И как же тут не взяться было уверенности, что нет, почти не бывает так в природе, чтобы одной женщине давалось сразу все. Если уж умна, то чаще всего некрасива, а если и личико смазливое, и фигурка замечательная, то лучше бы уж молчала, что ли... Когда два с лишним года назад, незадолго до своей смерти, шеф брал Серебровскую к ним на кафедру, он, при всей его упрямой принципиальности, видимо, невольно все же поддался тому взгляду, свойственному большинству мужчин, что красивой женщине позволяется в жизни чуть больше, чем всякой другой: она может не так вкусно готовить, не так хорошо выполнять свою работу, не особенно, в конце концов, разбираться в науке. Да и кто скажет, кстати, что кандидатские диссертации — удел лишь настоящих ученых, а оперировать могут только люди с искрой божьей? Где бы тогда набрать было столько ученых и хирургов?

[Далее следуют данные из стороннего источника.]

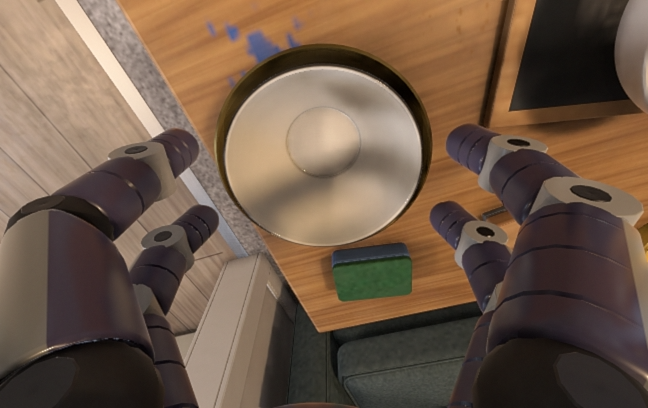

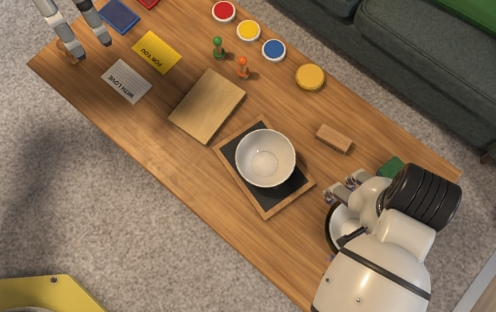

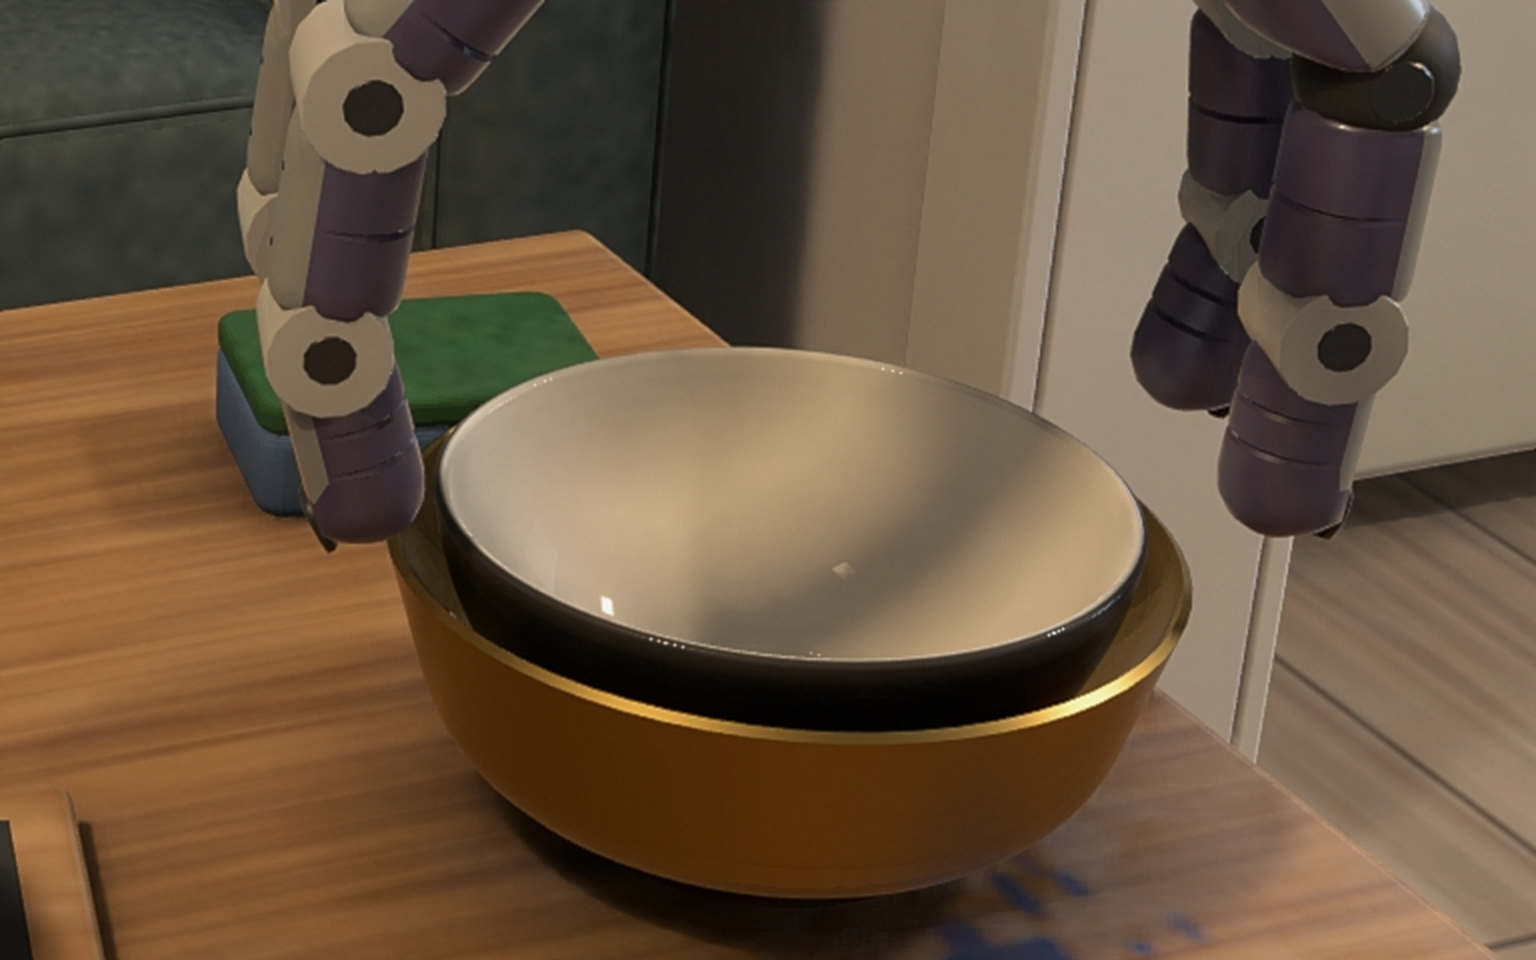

А помимо всех этих рассуждений, была тут и некая обязанность нравственного свойства — обязанность перед памятью Александра Ивановича, перед именем которого Каретников до сих пор преклонялся: как же не выпустить Киру Петровну кандидатом наук, если в свое время шеф посчитал возможным взять Серебровскую на кафедру и, насколько помнится, никогда не высказывал сожаления по этому поводу.